Why is the Yukon often left in the dark? ask critics

Yukon residents have spent more time in the dark this year thanks to an increase in the number of power outages.

Yukon residents have spent more time in the dark this year thanks to an increase in the number of power outages.

The increase in unplanned power outages and quality of service provided by the two Yukon utilities — Yukon Energy Corporation and Yukon Electrical Company Ltd. — requires a Yukon Utilities Board review, say critics.

The number of unplanned power outages on Yukon Energy Corporation’s system has already increased 25 per cent this year, compared to 2006 totals.

In 2006, there were 35 unplanned power outages and 14 planned outages. Equipment failures caused 11 of the unplanned outages.
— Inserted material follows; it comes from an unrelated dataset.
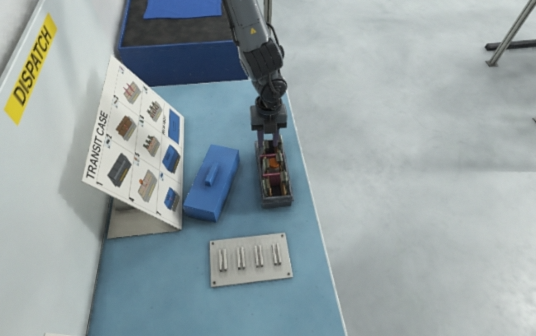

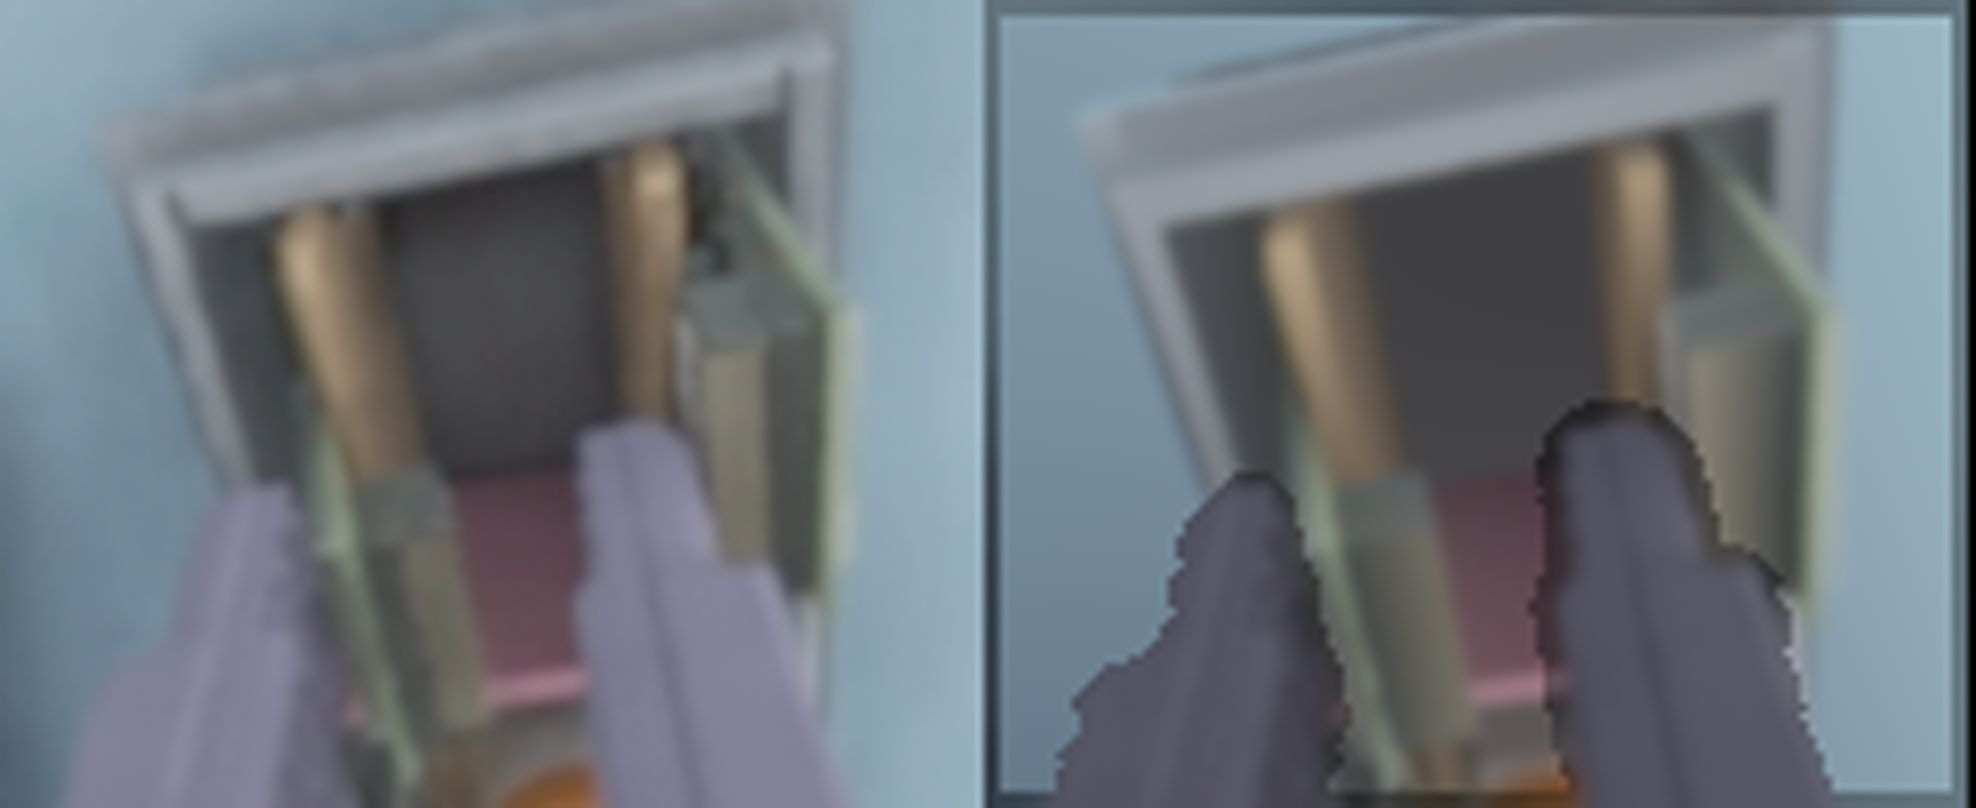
The rest were “acts of God” — lightning strikes, frost and animal interference, said energy corporation spokesperson Janet Patterson.

Already in 2007 there have been 44 unplanned outages and 11 planned outages.

Equipment failures caused 16 unplanned outages.

The increasingly frequent unplanned outages are becoming a more risky problem as the weeks go by, said Utilities Consumers’ Group president Roger Rondeau.

“With winter coming up, we can’t go on having the power out for three or four hours in 40-below weather,” he said.

The quality of service requires discussion by the utilities board before the end of the year, added Rondeau, who said as much in a letter to the utilities board.

The board replied the general rate application process, which includes service reports from both utilities, probably won’t happen until March.

“We want to find out if the utilities are keeping equipment up to standard,” said Rondeau.

“Whether it’s lack of maintenance or natural breakdowns, I don’t know. That’s what the (utilities) board has to find out.”

A service review is part of the normal general rate application process, which hasn’t happened since 1996, said Rondeau, “which is maybe one reason we’re having these problems.”

The higher number of outages this year is connected to the weather, said Patterson.

“It was the heavy snow in the winter and the high number of lightning strikes in the summer,” she said. “I don’t think we’ve ever had that many strikes around Dawson and Mayo.

“It’s frustrating and inconvenient, but our outages are pretty minor compared to other places,” said Patterson, who pointed to Victoria, which has suffered through power outages lasting several days at a time.

“There will be outages from time to time because of things like a snow storm or a lightning storm but you can’t stop those from happening.”

There were 10 major outages, which affect all of Whitehorse or the majority of people serviced by the Whitehorse-Aishihik-Faro grid, since January 2006, said Patterson.

The number four hydro turbine at the Whitehorse facility is responsible for two outages in August, but faulty insulators on the powerlines, a downed transmission pole, and problems with other turbines have also caused outages.

“We can’t point to any specific piece and say there’s been a major problem with that,” said Patterson.

The outages are hurting Yukon businesses, said Liberal energy critic Gary McRobb.

“I’ve seen first-hand the frustration of businesses pushing customers out the door during a power outage,” said McRobb.

“(The outages) are wreaking havoc in the business community. Think about restaurants cooking food while the power goes out. The traffic lights go out. I could go on and on.”

McRobb is calling on the government to direct the utilities board to discuss the causes of the frequent outages during the next general rate application process.

The unusual number of outages is currently not on the agenda and there appear to be no plans to add it, said McRobb.

“People are paying more for power and they’re getting a lower standard of service,” said McRobb.

“People want the power to stay on and they want the price to be as low as possible and stable. We’re coming into winter and we have to be assured the power will stay on.”

Because there are no plans to study the power outages, McRobb is calling on Energy Minister Archie Lang and Justice Minister Marian Horne, both of whom can direct the utilities board to include items for review, to make power outages part of the agenda.

The government sets the agenda and schedule with suggestions from the utilities board, which indicated in its 20-year resource plan that a review should start before October 31.

“At a political level, we need to see some leadership,” said McRobb. “There’s been nothing done to make this hearing happen. I’m afraid it’ll be delayed until next year and the problems will persist.”

Calls to the offices of ministers Lang and Horne were not returned.